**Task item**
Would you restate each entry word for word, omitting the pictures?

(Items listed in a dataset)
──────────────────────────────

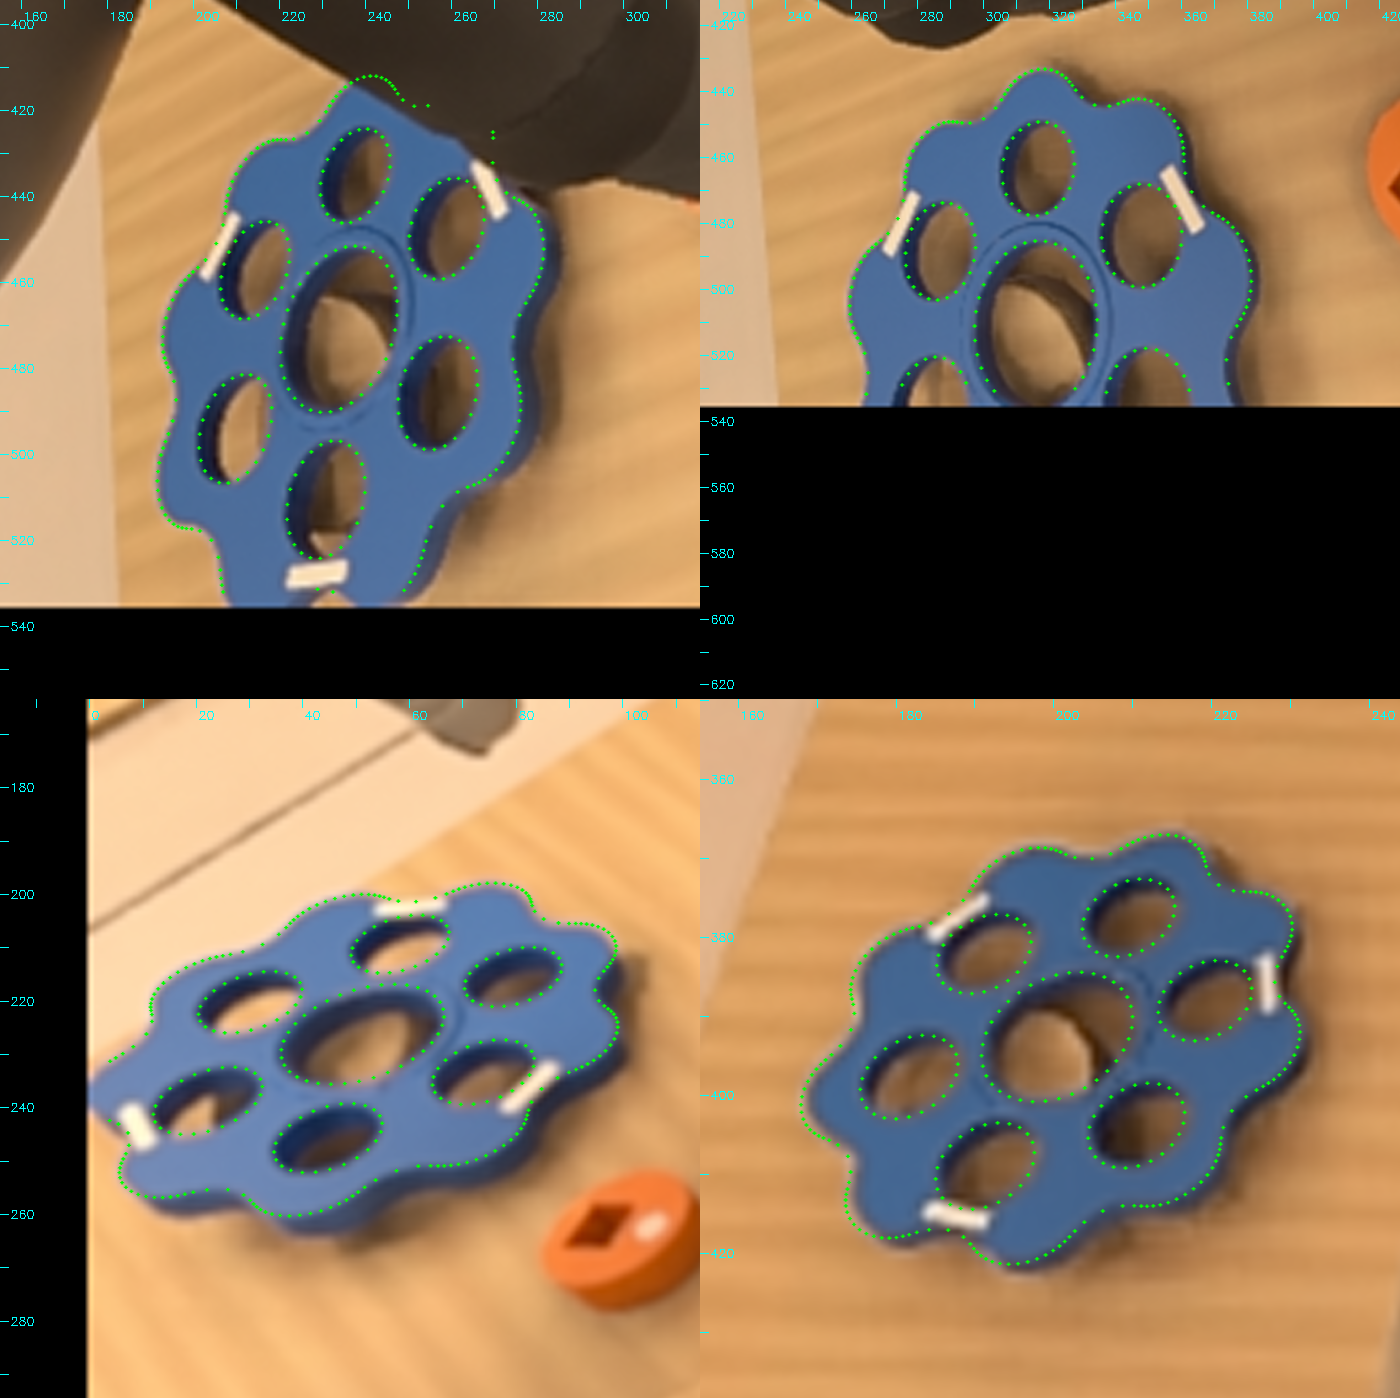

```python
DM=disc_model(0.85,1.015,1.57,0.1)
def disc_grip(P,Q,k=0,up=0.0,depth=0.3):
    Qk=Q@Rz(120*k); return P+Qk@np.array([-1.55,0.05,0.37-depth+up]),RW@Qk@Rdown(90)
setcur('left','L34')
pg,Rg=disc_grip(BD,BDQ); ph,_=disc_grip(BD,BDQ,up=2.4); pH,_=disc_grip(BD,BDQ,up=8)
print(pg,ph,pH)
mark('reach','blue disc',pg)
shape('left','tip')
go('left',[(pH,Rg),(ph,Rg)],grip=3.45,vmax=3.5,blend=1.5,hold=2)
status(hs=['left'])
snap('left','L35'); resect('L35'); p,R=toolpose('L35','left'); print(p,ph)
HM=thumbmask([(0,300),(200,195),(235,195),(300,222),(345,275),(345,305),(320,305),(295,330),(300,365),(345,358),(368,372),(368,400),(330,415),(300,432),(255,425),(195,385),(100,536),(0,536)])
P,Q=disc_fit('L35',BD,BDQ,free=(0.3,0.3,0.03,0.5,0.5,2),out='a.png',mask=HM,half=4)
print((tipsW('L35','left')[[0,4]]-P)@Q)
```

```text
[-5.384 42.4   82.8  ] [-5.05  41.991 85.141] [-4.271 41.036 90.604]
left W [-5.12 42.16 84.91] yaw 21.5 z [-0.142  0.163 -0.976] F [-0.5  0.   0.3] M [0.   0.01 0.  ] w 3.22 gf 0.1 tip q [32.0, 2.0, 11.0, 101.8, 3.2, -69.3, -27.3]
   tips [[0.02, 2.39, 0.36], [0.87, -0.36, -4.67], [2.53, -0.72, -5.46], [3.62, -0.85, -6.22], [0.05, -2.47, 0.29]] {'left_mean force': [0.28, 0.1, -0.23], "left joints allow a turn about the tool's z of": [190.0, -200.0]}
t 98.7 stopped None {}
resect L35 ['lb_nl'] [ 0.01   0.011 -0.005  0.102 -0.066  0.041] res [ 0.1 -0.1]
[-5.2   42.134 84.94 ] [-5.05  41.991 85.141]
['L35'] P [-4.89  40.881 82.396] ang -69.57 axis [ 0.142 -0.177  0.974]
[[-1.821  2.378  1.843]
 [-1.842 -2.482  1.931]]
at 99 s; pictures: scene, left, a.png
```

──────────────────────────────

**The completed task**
```python
DM=disc_model(0.85,1.015,1.57,0.1)
def disc_grip(P,Q,k=0,up=0.0,depth=0.3):
    Qk=Q@Rz(120*k); return P+Qk@np.array([-1.55,0.05,0.37-depth+up]),RW@Qk@Rdown(90)
setcur('left','L34')
pg,Rg=disc_grip(BD,BDQ); ph,_=disc_grip(BD,BDQ,up=2.4); pH,_=disc_grip(BD,BDQ,up=8)
print(pg,ph,pH)
mark('reach','blue disc',pg)
shape('left','tip')
go('left',[(pH,Rg),(ph,Rg)],grip=3.45,vmax=3.5,blend=1.5,hold=2)
status(hs=['left'])
snap('left','L35'); resect('L35'); p,R=toolpose('L35','left'); print(p,ph)
HM=thumbmask([(0,300),(200,195),(235,195),(300,222),(345,275),(345,305),(320,305),(295,330),(300,365),(345,358),(368,372),(368,400),(330,415),(300,432),(255,425),(195,385),(100,536),(0,536)])
P,Q=disc_fit('L35',BD,BDQ,free=(0.3,0.3,0.03,0.5,0.5,2),out='a.png',mask=HM,half=4)
print((tipsW('L35','left')[[0,4]]-P)@Q)
```

```text
[-5.384 42.4   82.8  ] [-5.05  41.991 85.141] [-4.271 41.036 90.604]
left W [-5.12 42.16 84.91] yaw 21.5 z [-0.142  0.163 -0.976] F [-0.5  0.   0.3] M [0.   0.01 0.  ] w 3.22 gf 0.1 tip q [32.0, 2.0, 11.0, 101.8, 3.2, -69.3, -27.3]
   tips [[0.02, 2.39, 0.36], [0.87, -0.36, -4.67], [2.53, -0.72, -5.46], [3.62, -0.85, -6.22], [0.05, -2.47, 0.29]] {'left_mean force': [0.28, 0.1, -0.23], "left joints allow a turn about the tool's z of": [190.0, -200.0]}
t 98.7 stopped None {}
resect L35 ['lb_nl'] [ 0.01   0.011 -0.005  0.102 -0.066  0.041] res [ 0.1 -0.1]
[-5.2   42.134 84.94 ] [-5.05  41.991 85.141]
['L35'] P [-4.89  40.881 82.396] ang -69.57 axis [ 0.142 -0.177  0.974]
[[-1.821  2.378  1.843]
 [-1.842 -2.482  1.931]]
at 99 s; pictures: scene, left, a.png
```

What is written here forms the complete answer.